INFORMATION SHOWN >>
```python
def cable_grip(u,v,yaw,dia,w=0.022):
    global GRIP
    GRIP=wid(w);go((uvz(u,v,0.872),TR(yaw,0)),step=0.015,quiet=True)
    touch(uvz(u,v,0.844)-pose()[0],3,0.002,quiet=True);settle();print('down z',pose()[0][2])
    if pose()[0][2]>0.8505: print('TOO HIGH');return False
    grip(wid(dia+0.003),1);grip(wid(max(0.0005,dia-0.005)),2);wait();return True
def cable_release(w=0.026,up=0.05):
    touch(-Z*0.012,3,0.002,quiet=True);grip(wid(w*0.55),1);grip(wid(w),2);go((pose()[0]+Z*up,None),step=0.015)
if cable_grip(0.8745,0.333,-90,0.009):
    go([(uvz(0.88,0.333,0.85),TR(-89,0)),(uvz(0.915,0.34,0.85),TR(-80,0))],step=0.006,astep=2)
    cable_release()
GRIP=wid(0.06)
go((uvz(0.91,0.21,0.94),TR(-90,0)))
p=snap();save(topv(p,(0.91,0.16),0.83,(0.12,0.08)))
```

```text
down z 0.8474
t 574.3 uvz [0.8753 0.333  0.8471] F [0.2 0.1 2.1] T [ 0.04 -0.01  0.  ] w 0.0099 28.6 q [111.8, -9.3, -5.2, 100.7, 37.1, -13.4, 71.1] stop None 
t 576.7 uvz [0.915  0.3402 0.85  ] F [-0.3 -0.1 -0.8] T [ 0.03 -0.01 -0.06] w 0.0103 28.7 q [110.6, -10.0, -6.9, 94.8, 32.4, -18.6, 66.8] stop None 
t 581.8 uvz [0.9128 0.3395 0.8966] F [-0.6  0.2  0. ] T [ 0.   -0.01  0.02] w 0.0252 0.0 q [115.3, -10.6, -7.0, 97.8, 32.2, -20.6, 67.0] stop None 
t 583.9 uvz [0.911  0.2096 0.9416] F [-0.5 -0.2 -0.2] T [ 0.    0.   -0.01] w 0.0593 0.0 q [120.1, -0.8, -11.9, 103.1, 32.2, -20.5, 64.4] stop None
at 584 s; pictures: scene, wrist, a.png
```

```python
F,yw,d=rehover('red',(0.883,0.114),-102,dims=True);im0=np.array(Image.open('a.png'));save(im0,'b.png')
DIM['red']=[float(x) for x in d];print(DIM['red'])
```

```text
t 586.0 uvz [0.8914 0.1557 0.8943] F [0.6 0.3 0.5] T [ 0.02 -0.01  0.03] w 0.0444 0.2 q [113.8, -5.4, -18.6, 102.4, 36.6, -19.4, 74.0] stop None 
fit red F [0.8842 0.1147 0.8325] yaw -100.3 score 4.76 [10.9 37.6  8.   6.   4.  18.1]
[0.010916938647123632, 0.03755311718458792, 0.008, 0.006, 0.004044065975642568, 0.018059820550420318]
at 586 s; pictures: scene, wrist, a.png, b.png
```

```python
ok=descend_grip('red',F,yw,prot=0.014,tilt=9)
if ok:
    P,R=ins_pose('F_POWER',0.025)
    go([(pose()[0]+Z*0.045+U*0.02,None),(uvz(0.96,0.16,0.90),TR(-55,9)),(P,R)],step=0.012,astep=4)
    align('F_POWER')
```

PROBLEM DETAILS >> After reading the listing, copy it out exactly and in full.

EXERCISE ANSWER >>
```python
def cable_grip(u,v,yaw,dia,w=0.022):
    global GRIP
    GRIP=wid(w);go((uvz(u,v,0.872),TR(yaw,0)),step=0.015,quiet=True)
    touch(uvz(u,v,0.844)-pose()[0],3,0.002,quiet=True);settle();print('down z',pose()[0][2])
    if pose()[0][2]>0.8505: print('TOO HIGH');return False
    grip(wid(dia+0.003),1);grip(wid(max(0.0005,dia-0.005)),2);wait();return True
def cable_release(w=0.026,up=0.05):
    touch(-Z*0.012,3,0.002,quiet=True);grip(wid(w*0.55),1);grip(wid(w),2);go((pose()[0]+Z*up,None),step=0.015)
if cable_grip(0.8745,0.333,-90,0.009):
    go([(uvz(0.88,0.333,0.85),TR(-89,0)),(uvz(0.915,0.34,0.85),TR(-80,0))],step=0.006,astep=2)
    cable_release()
GRIP=wid(0.06)
go((uvz(0.91,0.21,0.94),TR(-90,0)))
p=snap();save(topv(p,(0.91,0.16),0.83,(0.12,0.08)))
```

```text
down z 0.8474
t 574.3 uvz [0.8753 0.333  0.8471] F [0.2 0.1 2.1] T [ 0.04 -0.01  0.  ] w 0.0099 28.6 q [111.8, -9.3, -5.2, 100.7, 37.1, -13.4, 71.1] stop None 
t 576.7 uvz [0.915  0.3402 0.85  ] F [-0.3 -0.1 -0.8] T [ 0.03 -0.01 -0.06] w 0.0103 28.7 q [110.6, -10.0, -6.9, 94.8, 32.4, -18.6, 66.8] stop None 
t 581.8 uvz [0.9128 0.3395 0.8966] F [-0.6  0.2  0. ] T [ 0.   -0.01  0.02] w 0.0252 0.0 q [115.3, -10.6, -7.0, 97.8, 32.2, -20.6, 67.0] stop None 
t 583.9 uvz [0.911  0.2096 0.9416] F [-0.5 -0.2 -0.2] T [ 0.    0.   -0.01] w 0.0593 0.0 q [120.1, -0.8, -11.9, 103.1, 32.2, -20.5, 64.4] stop None
at 584 s; pictures: scene, wrist, a.png
```

```python
F,yw,d=rehover('red',(0.883,0.114),-102,dims=True);im0=np.array(Image.open('a.png'));save(im0,'b.png')
DIM['red']=[float(x) for x in d];print(DIM['red'])
```

```text
t 586.0 uvz [0.8914 0.1557 0.8943] F [0.6 0.3 0.5] T [ 0.02 -0.01  0.03] w 0.0444 0.2 q [113.8, -5.4, -18.6, 102.4, 36.6, -19.4, 74.0] stop None 
fit red F [0.8842 0.1147 0.8325] yaw -100.3 score 4.76 [10.9 37.6  8.   6.   4.  18.1]
[0.010916938647123632, 0.03755311718458792, 0.008, 0.006, 0.004044065975642568, 0.018059820550420318]
at 586 s; pictures: scene, wrist, a.png, b.png
```

```python
ok=descend_grip('red',F,yw,prot=0.014,tilt=9)
if ok:
    P,R=ins_pose('F_POWER',0.025)
    go([(pose()[0]+Z*0.045+U*0.02,None),(uvz(0.96,0.16,0.90),TR(-55,9)),(P,R)],step=0.012,astep=4)
    align('F_POWER')
```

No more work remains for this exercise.